I giovani italiani. Danneggiati da una classe politica mediocre e arrogante
Si deve riconoscere che i politici del bel paese sono veramente interessati ai problemi dei giovani e chi riesce a smentire questa realtà sicuramente ha più fantasia dei politici. A dar retta ai politici e ai governi che si sono succeduti in questi anni, in Italia trovare lavoro non è stato mai un problema. Nel bel Paese si è sempre pensato al bene e alle esigenze dei giovani offrendo loro contratti “faraonici” capestri e corsi, inutili, di aggiornamenti.
Nel bel Paese i cinquantenni, che circa 30 anni fa si avvicinavano per la prima volta nel mondo del lavoro, sono arrivati quasi alla pensione ma devono avere ancora la soddisfazione di firmare un contratto a tempo interminato, avendo condotto una vita di precariato senza nessuna sicurezza economica.
Dopo 30 anni, i politici, che sembrano vivere su marte, continuano a parlare di flessibilità del lavoro e non si riesce a capire come si possano risolvere i problemi dell’occupazione con la flessibilità e, soprattutto, che tipo di lavoro possano ricercare gli italiani dato che nel bel paese il lavoro, flessibile e non flessibile, non si trova. A sostegno delle varie politiche occupazionali, i nostri politici sventolano sempre dati che sembrano confermare la crescita dell’occupazione.

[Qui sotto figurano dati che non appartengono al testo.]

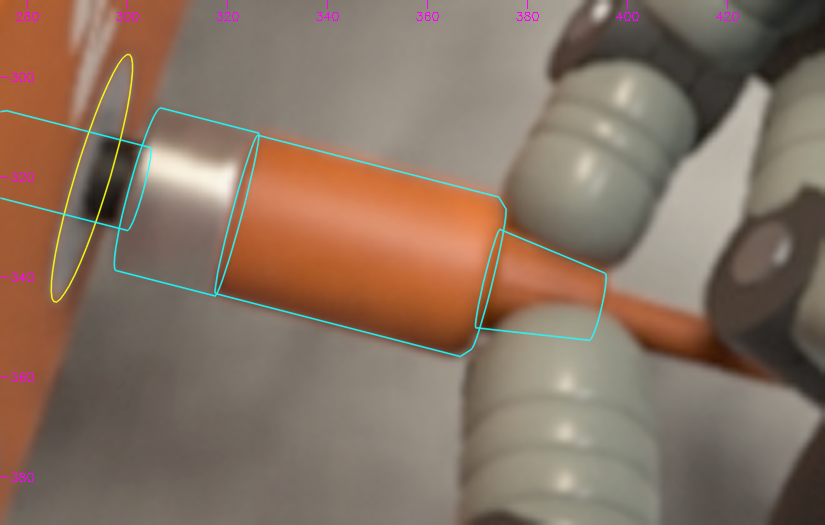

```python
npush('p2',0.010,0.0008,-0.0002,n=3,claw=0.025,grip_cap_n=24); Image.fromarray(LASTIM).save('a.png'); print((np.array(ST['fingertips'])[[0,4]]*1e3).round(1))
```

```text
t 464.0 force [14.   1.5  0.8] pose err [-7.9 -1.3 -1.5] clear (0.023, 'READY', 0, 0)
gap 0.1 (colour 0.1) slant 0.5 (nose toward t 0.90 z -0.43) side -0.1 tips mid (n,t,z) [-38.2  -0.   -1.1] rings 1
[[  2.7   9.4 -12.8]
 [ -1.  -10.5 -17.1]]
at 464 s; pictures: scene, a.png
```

Il motivo per cui questa classe politica, così mediocre e affaristica, fa certe affermazioni è presto spiegata: da marte dove loro vivono, le immagini dalla Terra arrivano sempre distorte mentre gli italiani, che vivono sulla terra, non sanno più a che Santo rivolgersi per cercare di trovare un lavoro.
Il contratto a tempo indeterminato rimane, per molti, un sogno proibito. E’ tempo di ricordare, dunque, a questa classe politica italiana, se a marte le notizie ancora non sono giunte, che sulla terra dei comuni mortali la situazione è peggiorata e anche di tanto, dal momento che ogni giorno ci sono persone che perdono lavoro e si ritrovano a frequentare corsi di formazione obbligatoria per poi continuare a rimanere disoccupati.

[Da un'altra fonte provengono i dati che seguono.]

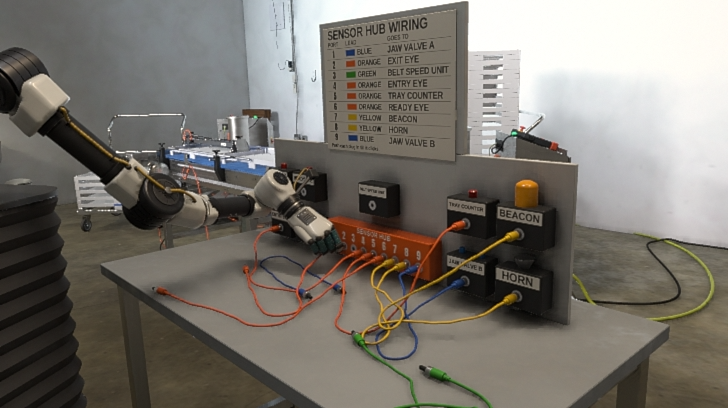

Il decreto legislativo stabilisce che tutti gli autisti professionisti che hanno conseguito la patente entro il 2007, potevano ottenere, fino al 9 settembre 2009, la Carta di qualificazione del conducente (Cqc), presentando una semplice domanda, senza sostenere esami o corsi specifici. Dal 10 settembre 2009, invece, la nuova normativa prevede che per il conseguimento del Cqc si dovrà frequentare un apposito corso, sia teorico che pratico, di 280 ore e sostenere l’esame finale.
Tale investimento, dunque, graverà, immancabilmente, sulla famiglia. Ma il futuro datore di lavoro è disposto ad aspettare l’aspirante autista che frequenti circa tre mesi di corso per avere questa Carta di qualificazione del conducente (Cqc).?
Cosa devono aspettarsi ancora da questa classe politica dozzinale?